A number of methods have been proposed for controlling biofilm formation in different oil production facilities, including the use of biocides as glutaraldehyde, anthraquinone, and tetrakishydroxymethylphosphonium sulfate (THPS; Cooling et al. 1996; Gardner and Stewart 2002). However, over time the efficacy of these biocides may be questionable as cases of microbial resistance have already been reported (Gardner and Stewart 2002), and also they may be a risk to human health and the environment. In the oil industry, as different AMS-producing Bacillus species are discovered and characterized, these biocide alternatives can be integrated into treatment strategies to prevent colonization of disadvantageous bacteria and subsequent biofilm formation. These cleaning strategies may eliminate the need for high biocide doses in favor of biosynthetic alternatives.

In the search for inhibitory substances, many authors have worked with wild or genetically modified strains, aiming at producing compounds effective against biofilm formation and biocorrosion (Jayaraman et al. 1999; Örnek et al. 2002; Zuo and Wood 2004). Ren et al. (2002) have previously shown the inhibition of planktonic growth of a Bacillus strain by 40 μg/ml furanone. However, they did not succeed in completely preventing biofilm formation on metal surface. Therefore, new AMS producer strains are still required for application in different environments, such as a petroleum reservoir. In this study, the effectiveness of the AMS produced either by B. lichenifornis T6-5 or B. firmus H2O-1 was demonstrated by the inhibition of biofilm formation and by the removal of the pre-established 6-h biofilm formed by the strain LF4 on glass surface. This surface was chosen to avoid the formation of corrosion products that might interfere in microscopic visualization. Li and Logan (2004) have already compared different surfaces (glass and metallic surfaces) and observed that there was no significant (P = 0.26) effect of surface roughness on bacterial adhesion.

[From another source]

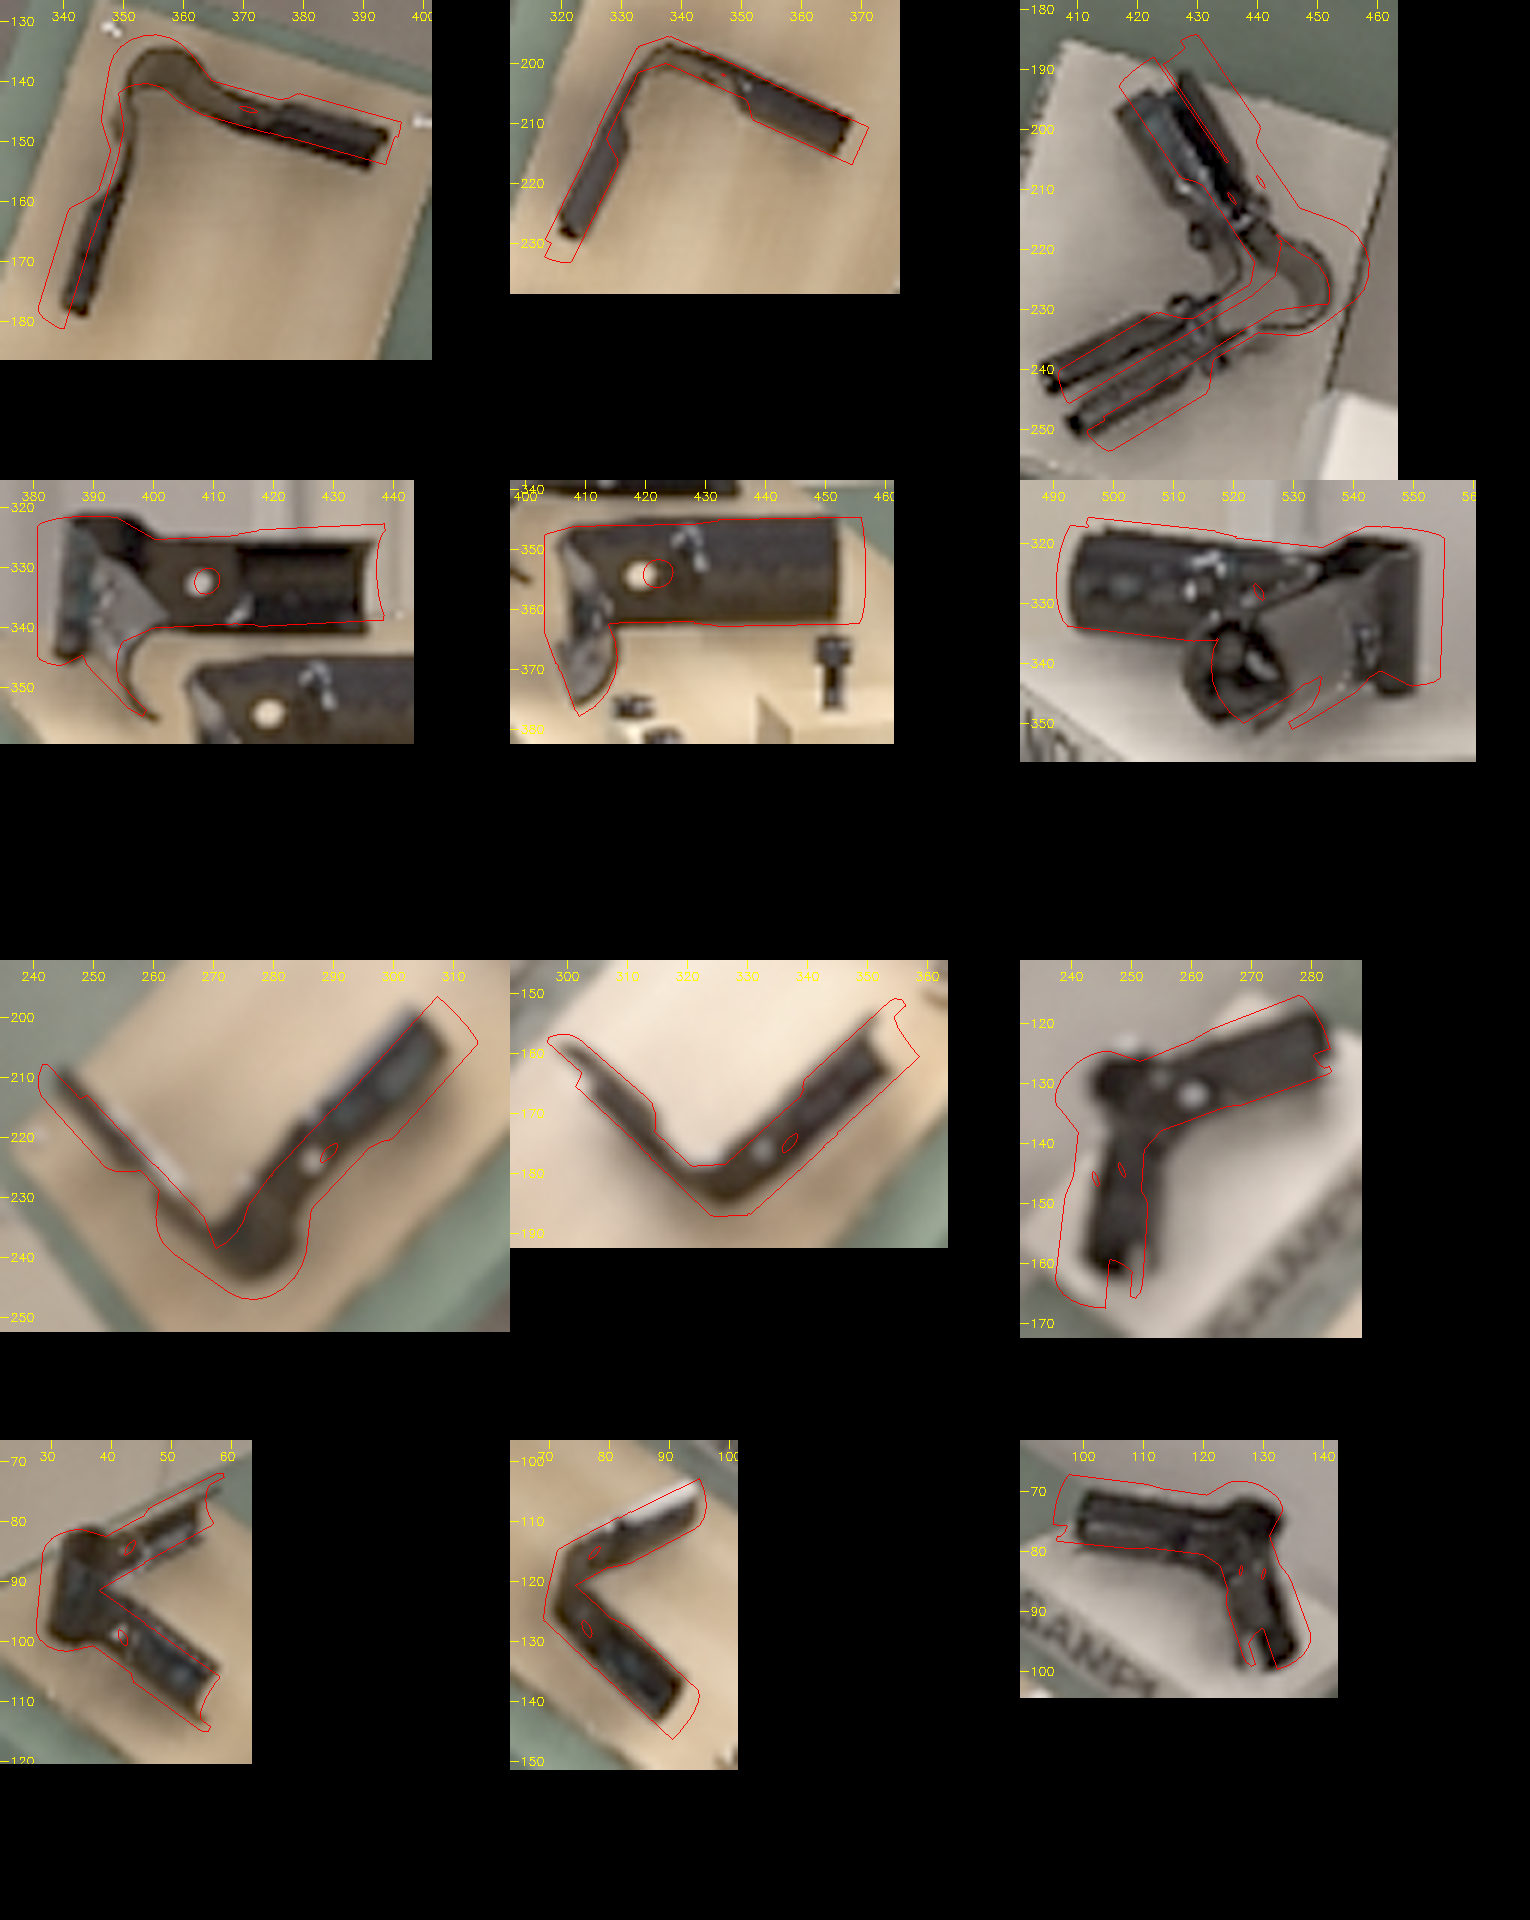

Industrial cleaning procedures should take into account the remaining cell debris after biofilm removal, as a remaining biofilm may facilitate subsequent attachment of unwanted microorganisms. The final outcome of a biofilm removal procedure should be assessed by the number of cells remaining viable after a treatment and by assaying cell residue on the cleaned surface (Parkar et al. 2004). Gardner and Stewart (2002) showed that glutaraldehyde, a commercial biocide commonly used by petroleum industries, suppressed the activity of SRB at a concentration of 100 mg/l. However, they also showed that the biofilm thickness did not change significantly, indicating incomplete biofilm removal. Besides that, corrosion may be greater than before due to remaining cells and residues. Fang et al. (2002) also demonstrated that the degree of corrosion increased significantly when SRB biofilms were exposed to toxic metals and chemicals, since treatment did not inhibit biofilm growth on the test coupons. In the present study, crude extracts of the two AMS tested were shown to be efficient for inhibiting and completely removing a B. pumilus strain LF4 biofilm. The H2O-1 AMS also significantly reduced the SRB biofilm (Fig. 5), but did not completely remove all cell matter. A longer treatment time or a more purified AMS may be required for achieving complete removal of an existing SRB biofilm.

Finally, the present study demonstrated the ability of AMS produced by B. firmus H2O-1 and B. licheniformis T6-5 strains to prevent colonization, remove existing biofilms, and impact biofilm structure. These results suggest that the AMS studied here may have applications in preventing biofilm formation and then we contemplate potential efficacy in reducing biocorrosion.